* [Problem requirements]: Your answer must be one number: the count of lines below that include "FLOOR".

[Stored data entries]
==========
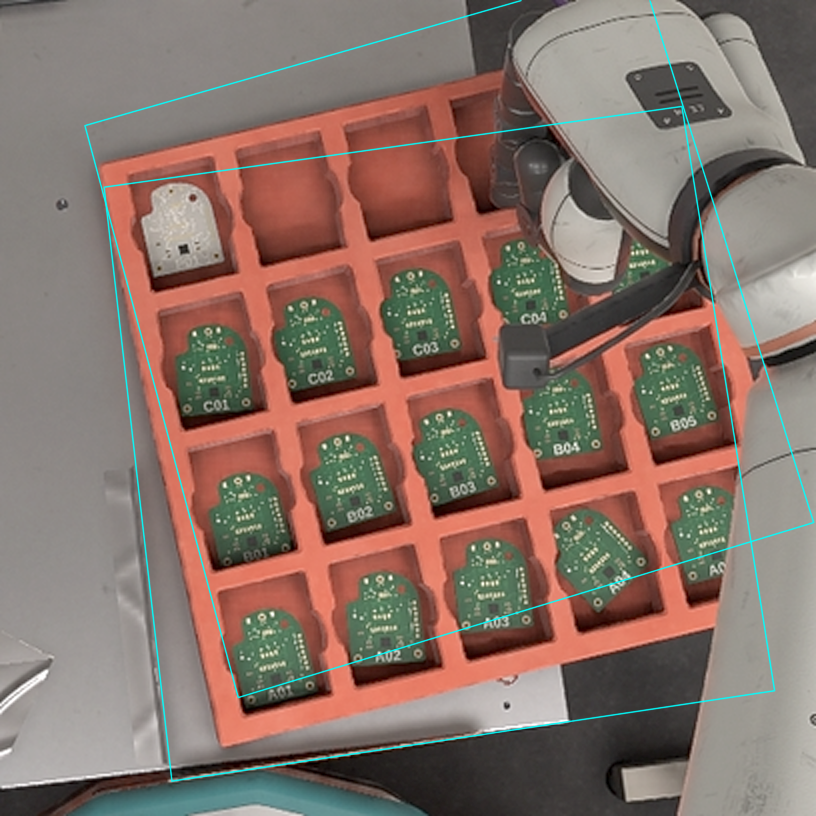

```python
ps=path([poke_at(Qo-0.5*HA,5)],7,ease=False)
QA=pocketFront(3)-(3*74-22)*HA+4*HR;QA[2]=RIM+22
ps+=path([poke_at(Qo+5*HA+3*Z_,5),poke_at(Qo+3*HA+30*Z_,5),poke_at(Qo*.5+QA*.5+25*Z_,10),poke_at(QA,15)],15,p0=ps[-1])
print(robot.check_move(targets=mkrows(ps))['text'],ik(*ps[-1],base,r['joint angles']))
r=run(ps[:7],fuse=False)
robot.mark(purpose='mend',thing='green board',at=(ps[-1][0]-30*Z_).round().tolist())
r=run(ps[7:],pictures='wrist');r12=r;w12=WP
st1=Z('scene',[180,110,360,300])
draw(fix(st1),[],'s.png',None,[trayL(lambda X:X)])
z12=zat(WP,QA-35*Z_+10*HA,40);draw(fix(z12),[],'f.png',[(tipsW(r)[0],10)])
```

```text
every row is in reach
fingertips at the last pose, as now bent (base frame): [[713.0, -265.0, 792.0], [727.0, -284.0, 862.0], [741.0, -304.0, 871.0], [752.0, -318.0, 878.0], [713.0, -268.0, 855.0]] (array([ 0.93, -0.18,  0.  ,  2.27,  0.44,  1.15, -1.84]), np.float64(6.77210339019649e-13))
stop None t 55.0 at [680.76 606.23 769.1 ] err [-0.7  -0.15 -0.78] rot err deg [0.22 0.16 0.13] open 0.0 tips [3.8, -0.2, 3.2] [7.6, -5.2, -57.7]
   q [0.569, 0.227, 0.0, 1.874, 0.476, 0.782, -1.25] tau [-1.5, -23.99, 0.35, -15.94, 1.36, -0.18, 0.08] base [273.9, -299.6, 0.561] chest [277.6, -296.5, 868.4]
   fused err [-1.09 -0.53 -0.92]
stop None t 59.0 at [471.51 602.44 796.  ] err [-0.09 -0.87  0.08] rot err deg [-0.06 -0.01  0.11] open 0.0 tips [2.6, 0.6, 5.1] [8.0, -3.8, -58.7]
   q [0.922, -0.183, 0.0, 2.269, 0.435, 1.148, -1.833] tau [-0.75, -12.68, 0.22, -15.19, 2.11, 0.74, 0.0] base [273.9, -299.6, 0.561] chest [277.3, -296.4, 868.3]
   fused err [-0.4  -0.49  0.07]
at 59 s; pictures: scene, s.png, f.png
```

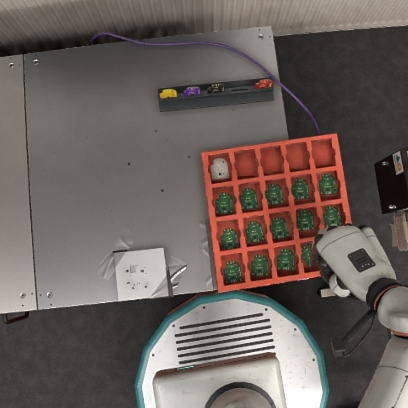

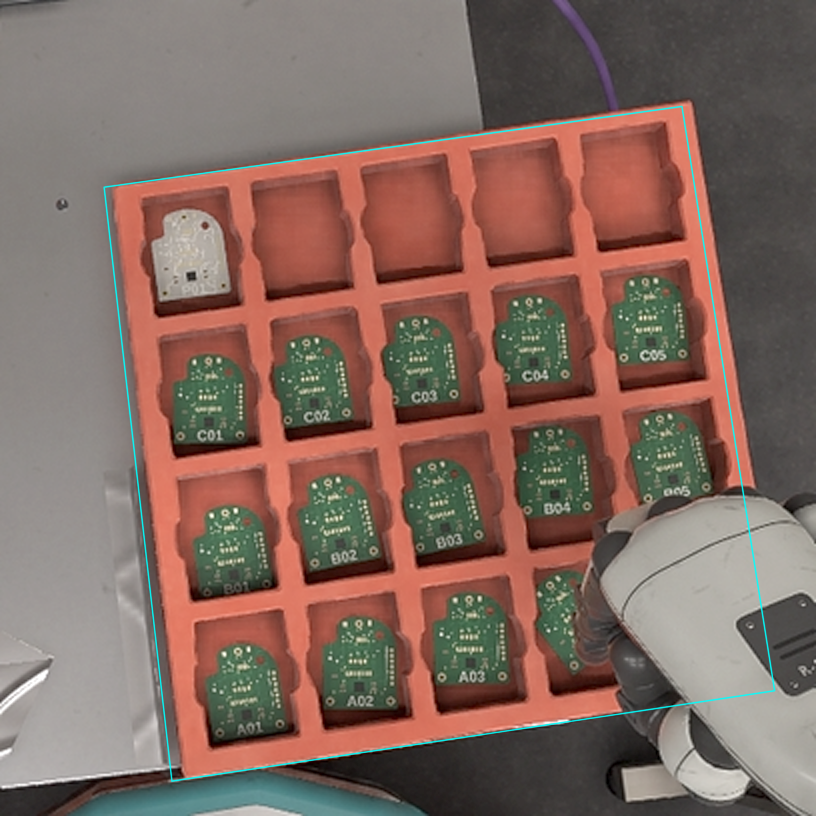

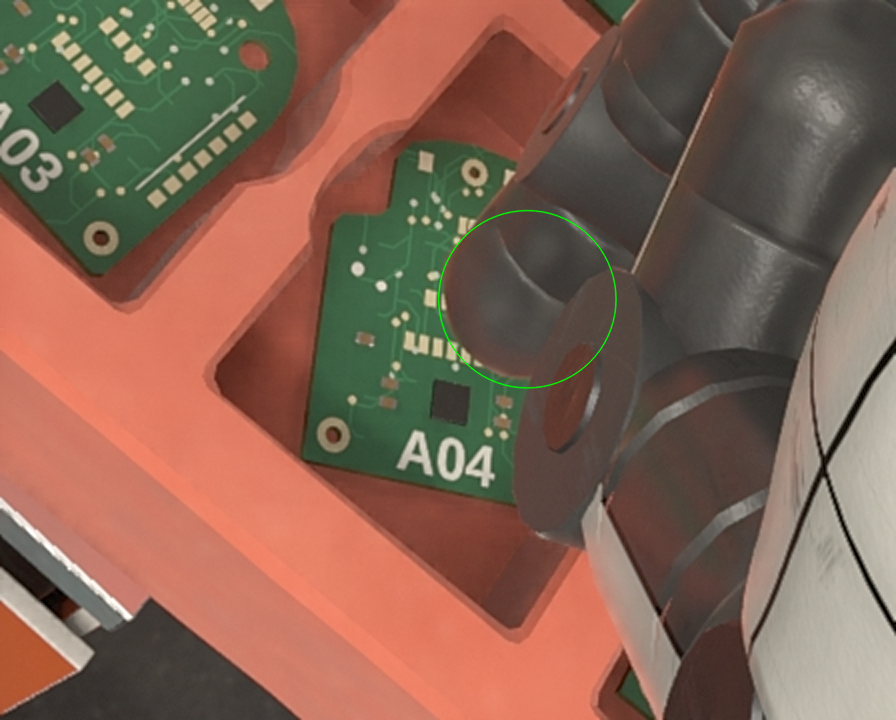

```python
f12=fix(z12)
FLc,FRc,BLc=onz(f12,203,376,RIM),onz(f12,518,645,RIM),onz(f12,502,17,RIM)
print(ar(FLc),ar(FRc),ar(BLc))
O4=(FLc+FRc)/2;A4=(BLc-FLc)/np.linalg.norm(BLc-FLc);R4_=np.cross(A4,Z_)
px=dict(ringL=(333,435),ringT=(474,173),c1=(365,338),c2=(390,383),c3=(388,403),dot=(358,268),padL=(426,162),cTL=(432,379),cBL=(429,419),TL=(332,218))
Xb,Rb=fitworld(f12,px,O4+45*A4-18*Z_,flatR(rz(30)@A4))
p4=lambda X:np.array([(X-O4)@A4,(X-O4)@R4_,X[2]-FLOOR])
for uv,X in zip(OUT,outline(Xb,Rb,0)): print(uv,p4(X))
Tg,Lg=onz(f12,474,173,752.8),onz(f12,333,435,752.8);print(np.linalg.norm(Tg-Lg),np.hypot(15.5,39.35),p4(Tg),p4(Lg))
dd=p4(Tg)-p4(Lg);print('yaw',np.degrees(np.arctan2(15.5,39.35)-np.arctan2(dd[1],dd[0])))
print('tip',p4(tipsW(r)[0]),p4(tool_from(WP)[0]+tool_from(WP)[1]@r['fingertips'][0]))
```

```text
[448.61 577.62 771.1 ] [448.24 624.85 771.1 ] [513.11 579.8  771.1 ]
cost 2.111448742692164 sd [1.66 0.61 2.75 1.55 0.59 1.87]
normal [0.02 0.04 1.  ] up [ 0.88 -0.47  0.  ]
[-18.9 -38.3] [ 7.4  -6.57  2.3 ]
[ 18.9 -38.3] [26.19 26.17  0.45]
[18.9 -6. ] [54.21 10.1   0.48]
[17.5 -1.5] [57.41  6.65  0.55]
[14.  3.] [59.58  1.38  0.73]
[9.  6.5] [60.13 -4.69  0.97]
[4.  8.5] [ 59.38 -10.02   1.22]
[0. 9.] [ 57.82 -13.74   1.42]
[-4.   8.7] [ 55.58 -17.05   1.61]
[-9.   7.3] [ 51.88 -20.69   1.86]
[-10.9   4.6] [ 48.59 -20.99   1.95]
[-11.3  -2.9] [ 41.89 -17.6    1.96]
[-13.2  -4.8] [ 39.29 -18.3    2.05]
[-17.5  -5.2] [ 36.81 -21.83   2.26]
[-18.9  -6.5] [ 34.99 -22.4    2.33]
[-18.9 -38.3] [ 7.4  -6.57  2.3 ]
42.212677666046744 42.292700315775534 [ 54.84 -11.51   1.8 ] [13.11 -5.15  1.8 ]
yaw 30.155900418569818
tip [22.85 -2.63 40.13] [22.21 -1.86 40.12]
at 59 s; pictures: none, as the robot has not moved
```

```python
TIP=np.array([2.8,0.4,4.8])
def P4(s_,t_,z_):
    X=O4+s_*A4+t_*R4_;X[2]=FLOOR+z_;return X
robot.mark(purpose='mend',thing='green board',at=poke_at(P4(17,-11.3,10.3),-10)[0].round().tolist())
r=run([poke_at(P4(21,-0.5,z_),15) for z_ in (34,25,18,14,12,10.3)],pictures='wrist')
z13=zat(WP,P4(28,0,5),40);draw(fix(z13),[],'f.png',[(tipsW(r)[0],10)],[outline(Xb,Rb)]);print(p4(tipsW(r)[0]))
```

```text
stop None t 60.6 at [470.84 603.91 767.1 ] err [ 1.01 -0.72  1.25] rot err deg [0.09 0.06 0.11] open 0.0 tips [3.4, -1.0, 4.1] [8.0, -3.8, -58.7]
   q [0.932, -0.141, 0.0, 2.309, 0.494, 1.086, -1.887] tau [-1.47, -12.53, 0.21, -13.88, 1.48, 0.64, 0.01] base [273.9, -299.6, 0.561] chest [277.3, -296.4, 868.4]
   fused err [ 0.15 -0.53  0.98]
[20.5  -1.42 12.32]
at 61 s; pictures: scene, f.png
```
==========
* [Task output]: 2